Он хмыкнул, но разрешающе кивнул. Ариана с наслаждением потянулась, превозмогая легкое головокружение, и накинула его халат, который пахло им и теперь — ею.
В гардеробной царил идеальный порядок, но его сборы всегда были стремительным, но точным хаосом. Он уже отбирал костюмы, а она подошла к комоду с аксессуарами.
— Галстуки? — спросила она, открывая ящик.
— Три. Темно-синий, бордовый и тот, в тонкую серую полоску, — бросил он через плечо, закидывая в кожаный чемодан рубашки.

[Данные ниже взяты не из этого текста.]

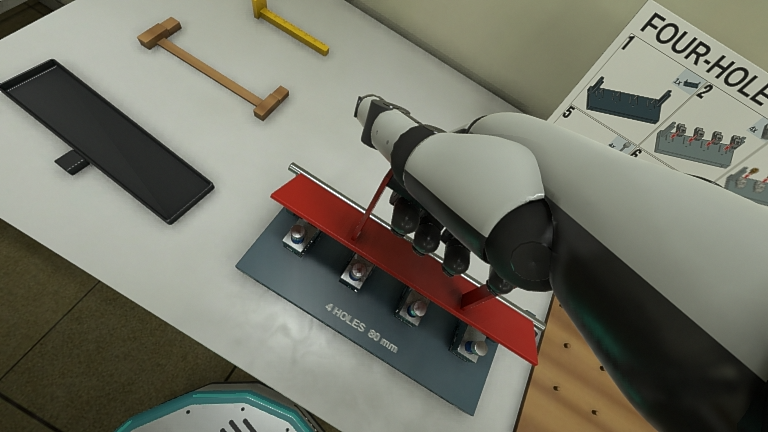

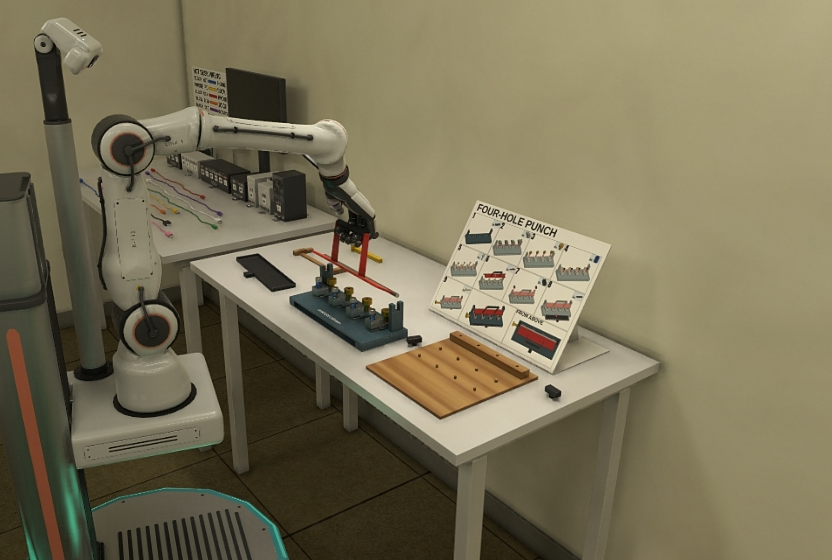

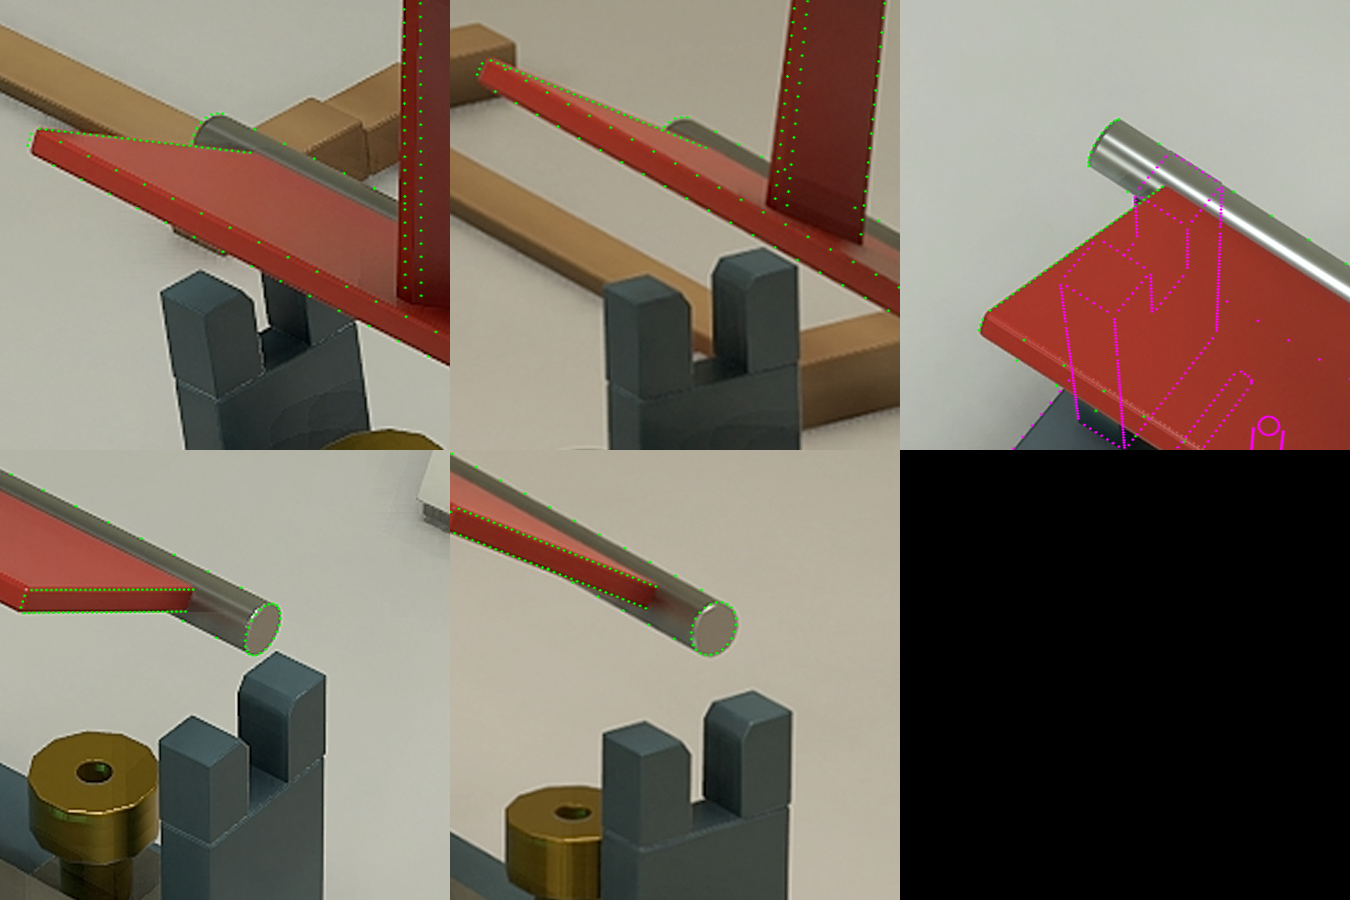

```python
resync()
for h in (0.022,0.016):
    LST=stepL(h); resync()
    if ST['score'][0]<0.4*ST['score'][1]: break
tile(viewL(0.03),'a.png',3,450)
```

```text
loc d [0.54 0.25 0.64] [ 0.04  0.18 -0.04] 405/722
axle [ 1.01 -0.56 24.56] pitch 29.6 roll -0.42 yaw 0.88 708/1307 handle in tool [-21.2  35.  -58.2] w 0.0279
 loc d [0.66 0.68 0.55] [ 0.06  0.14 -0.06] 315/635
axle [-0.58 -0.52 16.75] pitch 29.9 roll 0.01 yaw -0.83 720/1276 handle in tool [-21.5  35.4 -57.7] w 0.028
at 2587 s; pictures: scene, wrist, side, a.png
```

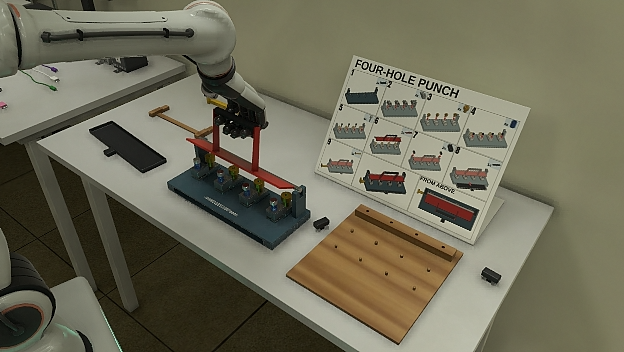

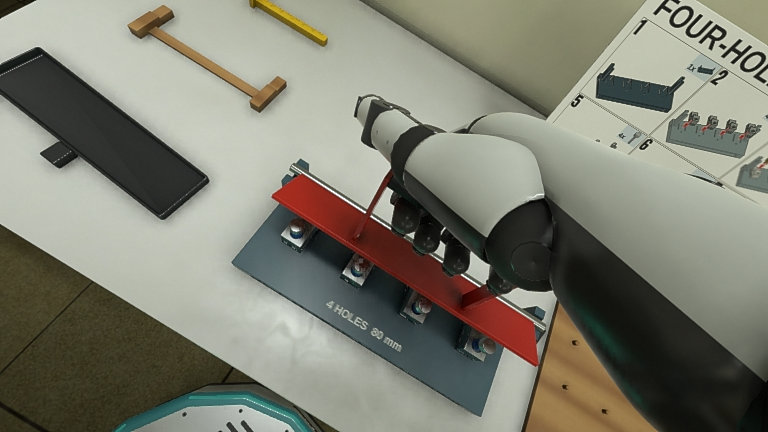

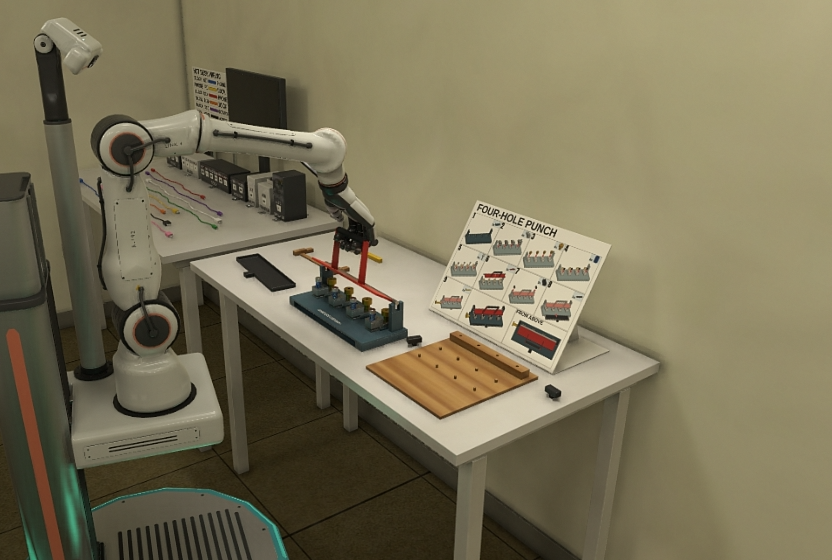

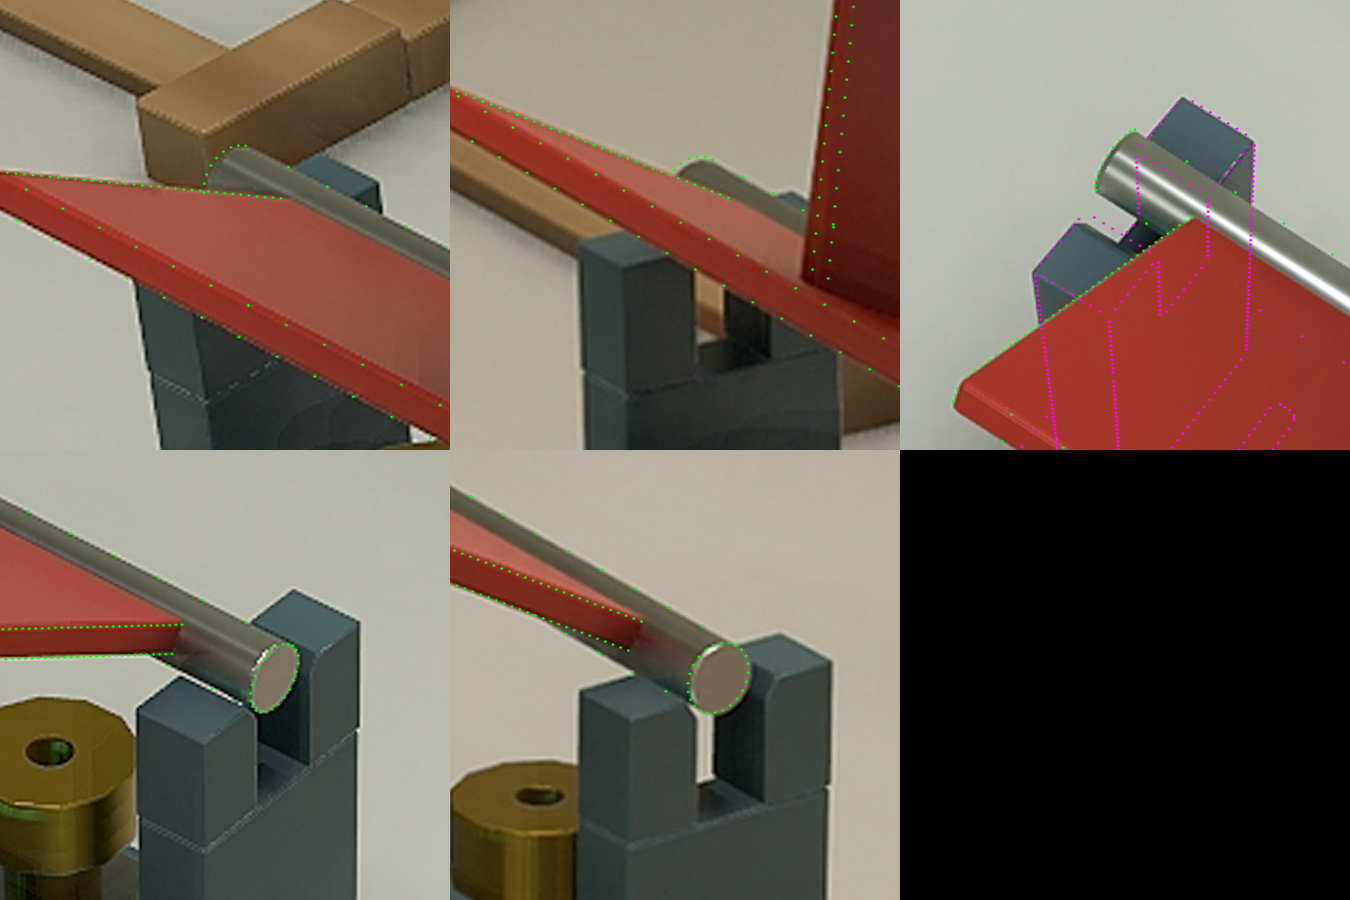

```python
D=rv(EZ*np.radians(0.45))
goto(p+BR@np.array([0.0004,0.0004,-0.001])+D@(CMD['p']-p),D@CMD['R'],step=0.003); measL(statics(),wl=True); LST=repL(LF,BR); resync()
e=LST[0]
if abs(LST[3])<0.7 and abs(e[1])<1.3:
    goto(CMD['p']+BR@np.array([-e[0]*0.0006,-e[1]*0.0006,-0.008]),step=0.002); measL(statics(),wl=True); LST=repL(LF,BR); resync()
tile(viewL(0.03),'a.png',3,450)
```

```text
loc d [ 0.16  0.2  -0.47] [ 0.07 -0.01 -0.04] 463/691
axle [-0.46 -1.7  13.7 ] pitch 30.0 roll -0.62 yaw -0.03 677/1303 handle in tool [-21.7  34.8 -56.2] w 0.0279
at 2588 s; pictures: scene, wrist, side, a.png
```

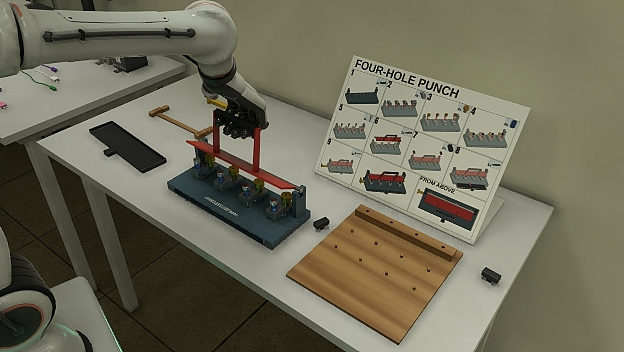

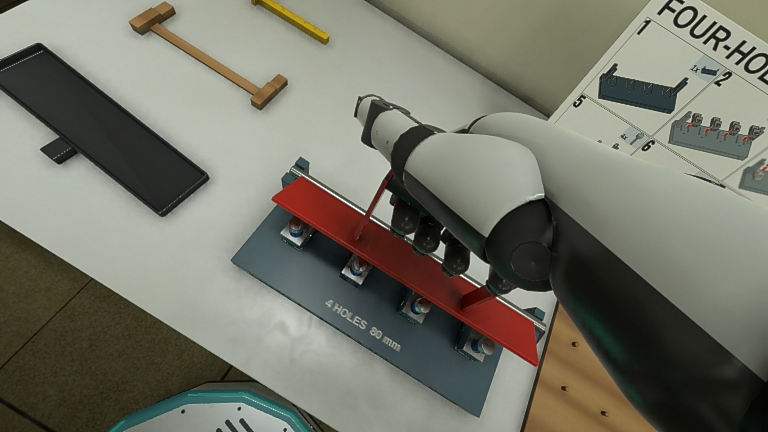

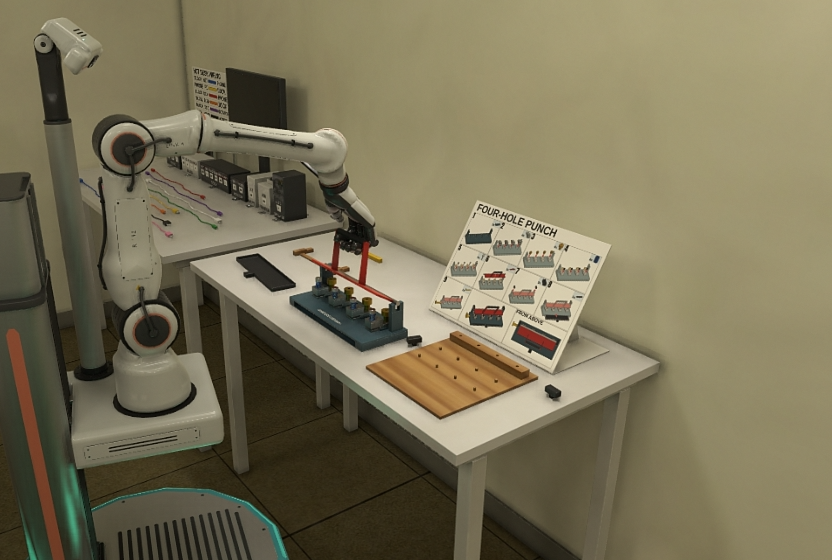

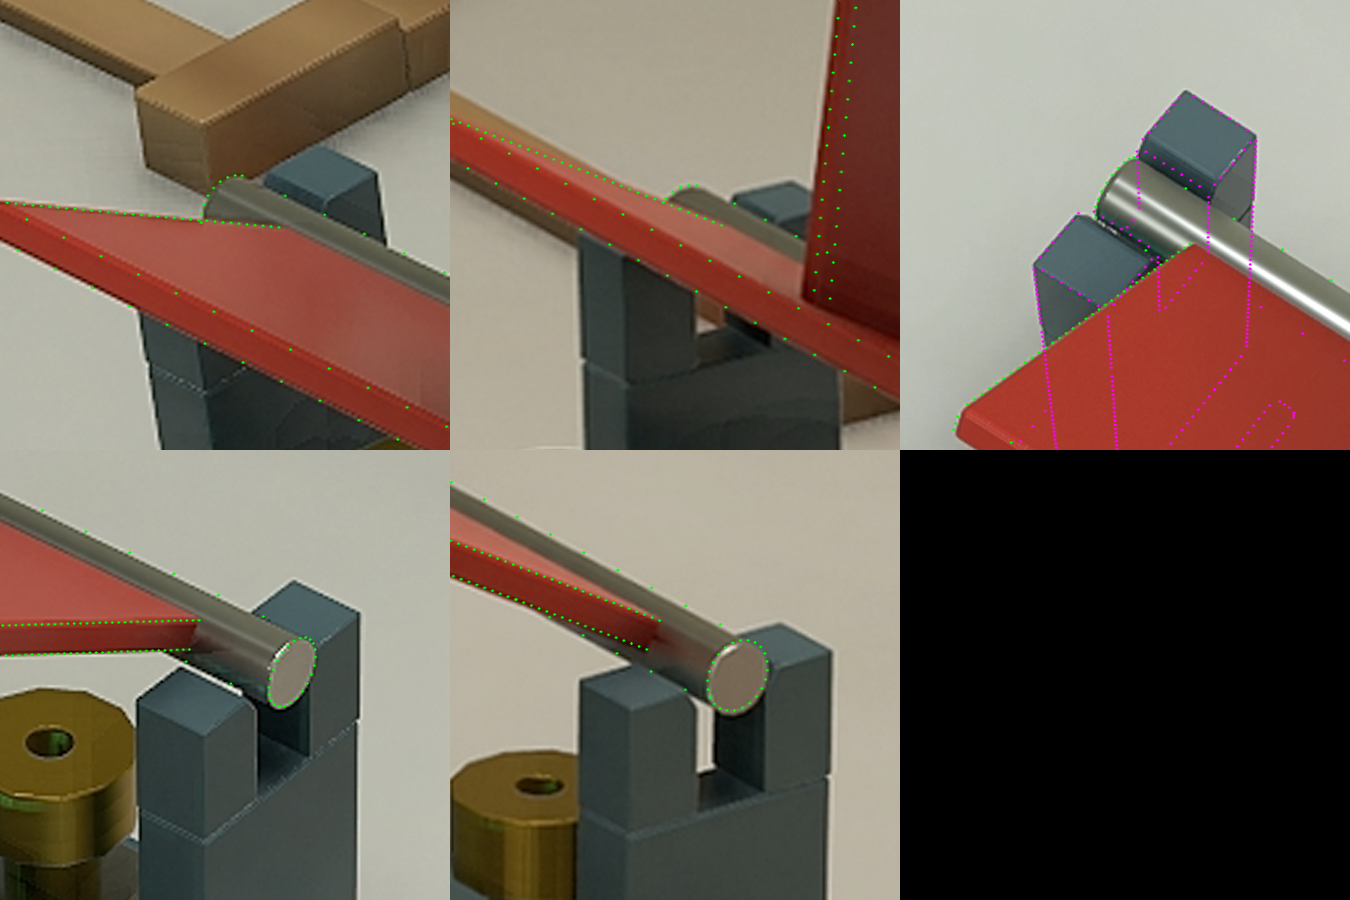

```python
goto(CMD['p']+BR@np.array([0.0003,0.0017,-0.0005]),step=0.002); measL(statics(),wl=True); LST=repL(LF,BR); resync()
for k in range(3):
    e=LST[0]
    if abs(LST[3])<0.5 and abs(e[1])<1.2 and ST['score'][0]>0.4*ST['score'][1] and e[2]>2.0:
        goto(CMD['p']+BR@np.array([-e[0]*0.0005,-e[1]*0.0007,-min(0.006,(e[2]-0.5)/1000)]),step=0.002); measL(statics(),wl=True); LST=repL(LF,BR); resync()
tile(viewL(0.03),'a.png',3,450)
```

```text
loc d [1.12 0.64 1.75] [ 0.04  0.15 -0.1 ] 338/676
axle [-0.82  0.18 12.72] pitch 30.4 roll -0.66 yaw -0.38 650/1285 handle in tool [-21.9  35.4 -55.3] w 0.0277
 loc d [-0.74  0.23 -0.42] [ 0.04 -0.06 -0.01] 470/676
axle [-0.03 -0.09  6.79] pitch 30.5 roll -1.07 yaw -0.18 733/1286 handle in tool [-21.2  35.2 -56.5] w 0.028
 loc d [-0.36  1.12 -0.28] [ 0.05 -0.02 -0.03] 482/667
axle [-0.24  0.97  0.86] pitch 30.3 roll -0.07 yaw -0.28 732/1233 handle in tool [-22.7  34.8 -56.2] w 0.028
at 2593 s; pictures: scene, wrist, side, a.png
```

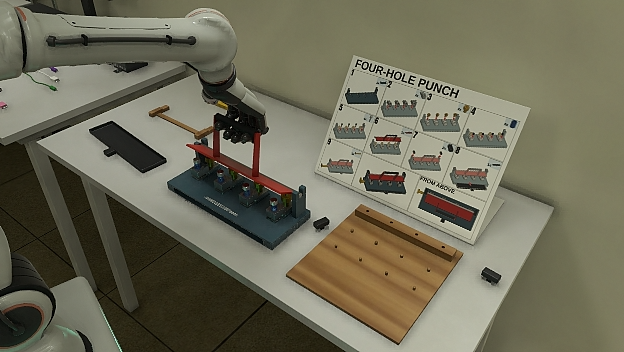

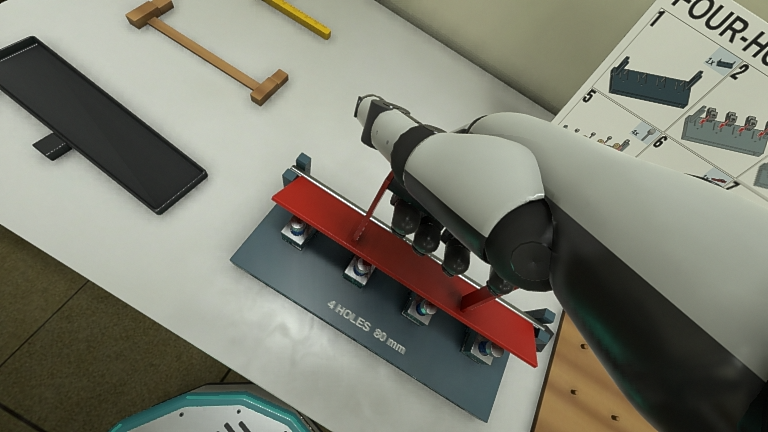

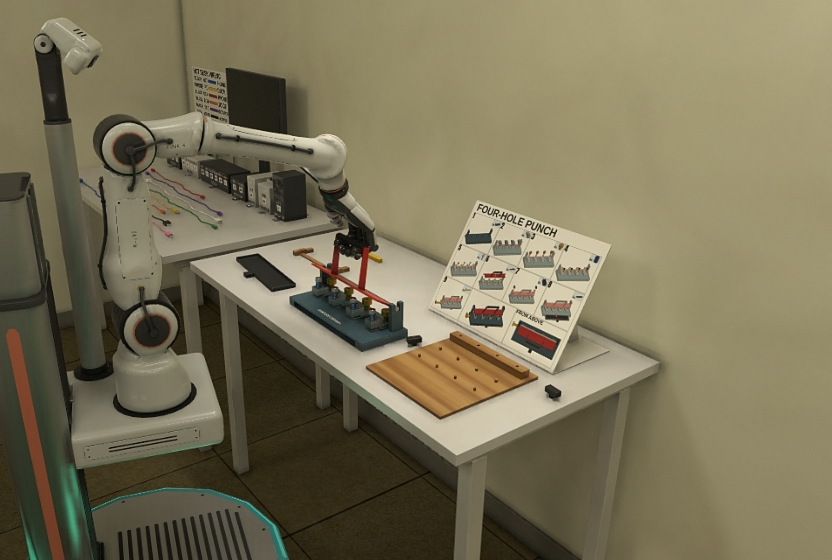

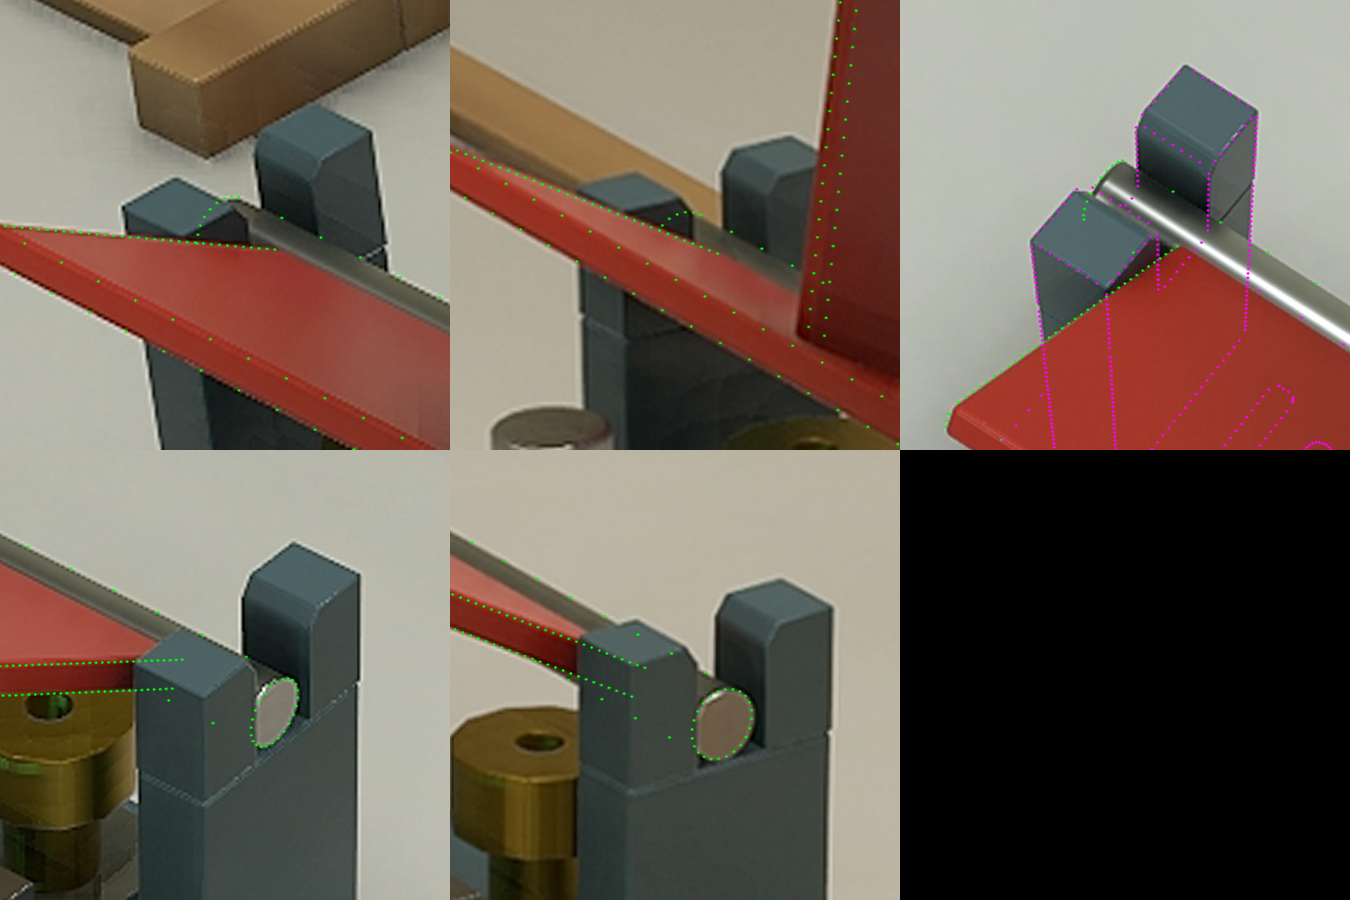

Она аккуратно выбрала указанные галстуки и подошла к нему. Он стоял, проверяя содержимое папки с документами. Она взяла один из галстуков, темно-синий шелк, и приложила его к его груди.
— Этот? — переспросила она, хотя прекрасно поняла его с первого раза. Ей просто хотелось продлить этот момент — эту странную, почти супружескую близость сборов в дорогу.
Он оторвался от документов и посмотрел на нее. Его строгий взгляд смягчился.
—Да, этот, — он положил свою руку поверх ее, прижимая ее ладонь с галстуком к своей груди. — Ты уверена, что тебе не нужно обращаться к врачу?
—Абсолютно, — она улыбнулась. — У меня есть личный врач Вольский. Он прописал мне покой, переезд и суши с подругами.
Он коротко рассмеялся, и этот звук наполнил комнату теплотой. Последующие полчаса они работали в слаженном тандеме. Она аккуратно складывала носки и белье, проверяла, есть ли в дорожной аптечке нужные ему таблетки от головной боли, пока он собирал зарядные устройства и технику. Она положила в боковой карман чемодана его любимые капли от насморка, хотя знала, что он, железный человек, никогда в этом не признается.
Когда чемодан был готов, он закрыл его с тихим щелчком. В воздухе повисла тишина, наполненная предстоящей разлукой, хоть и короткой.
Он подошел к ней, обнял за талию и притянул к себе.
— Береги себя, — приказал он, уткнувшись лицом в ее волосы. — Выздоравливай. И наводи здесь свои порядки. Этот дом теперь твой.
— Возвращайся скорее, — прошептала она в ответ, вдыхая его запах, который теперь будет напоминать ей о нем эти два дня.
Он еще раз крепко поцеловал ее, взял чемодан и папку с документами и вышел. Дверь лифта закрылась, и в пентхаусе воцарилась тишина.
Ариана осталась стоять посреди гардеробной, кутаясь в его халат. Она чувствовала слабость, першение в горле и легкий жар. Но поверх всех этих неприятных симптомов она чувствовала нечто иное — глубочайшее, всепоглощающее чувство покоя и счастья. Он уехал, но оставил ей не пустоту, а задание, заботу и официальный статус хозяйки. Она подошла к окну и смотрела, как его машина скрывается в потоке машин. Затем она повернулась и окинула взглядом их общий дом. Ее дом. И улыбнулась. У нее было два дня, чтобы начать новую жизнь. И она была полна решимости сделать это.